Unhappy with this state of affairs, OccupyGhana wrote to the Attorney-General on 1 December 2019 (letter ref no OG/2019/010), requesting an amendment to the Act that removes the unconstitutional 6-month extension. We were glad when the Attorney-General responded by a letter dated 8 January 2020 to convey unequivocal agreement with us on both the unconstitutionality and amendment, and to state that the office was seeking cabinet approval to prepare the necessary amendment bill to be laid before Parliament. We did not hear from the office again. Thus, on July 16, 2021, and 24 September 2021, we wrote back to the Attorney-General to follow up on the status of the matter. We have received neither acknowledgments of receipt nor responses to those reminders.

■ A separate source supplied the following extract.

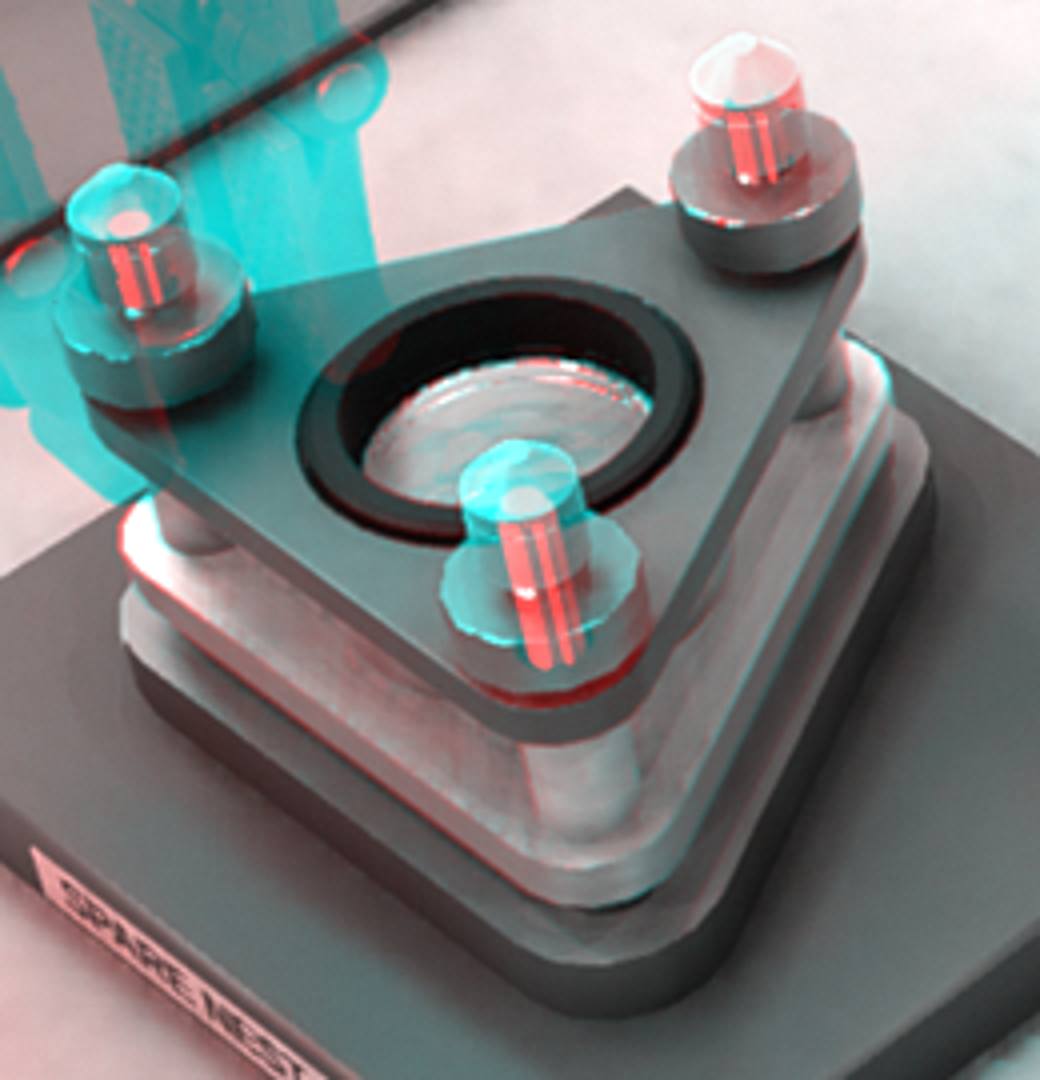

As a necessary adjunct to the pre-appointment declaration, article 286(4) compares properties listed in “the initial declaration” with subsequent acquisitions, and declares that properties “not reasonably attributable to income, gift, loan, inheritance or any other reasonable source” are “deemed to have been acquired in contravention of this Constitution.” The effective extraction of pre-appointment declarations by section 1(4) of the Act, renders article 286 completely toothless.
It is on these grounds that we respectfully invite your office to throw its weight behind our fight for the critical amendment, which will give teeth to your desire to pursue public officers with unexplained wealth.
We wish you well in this and all your endeavours.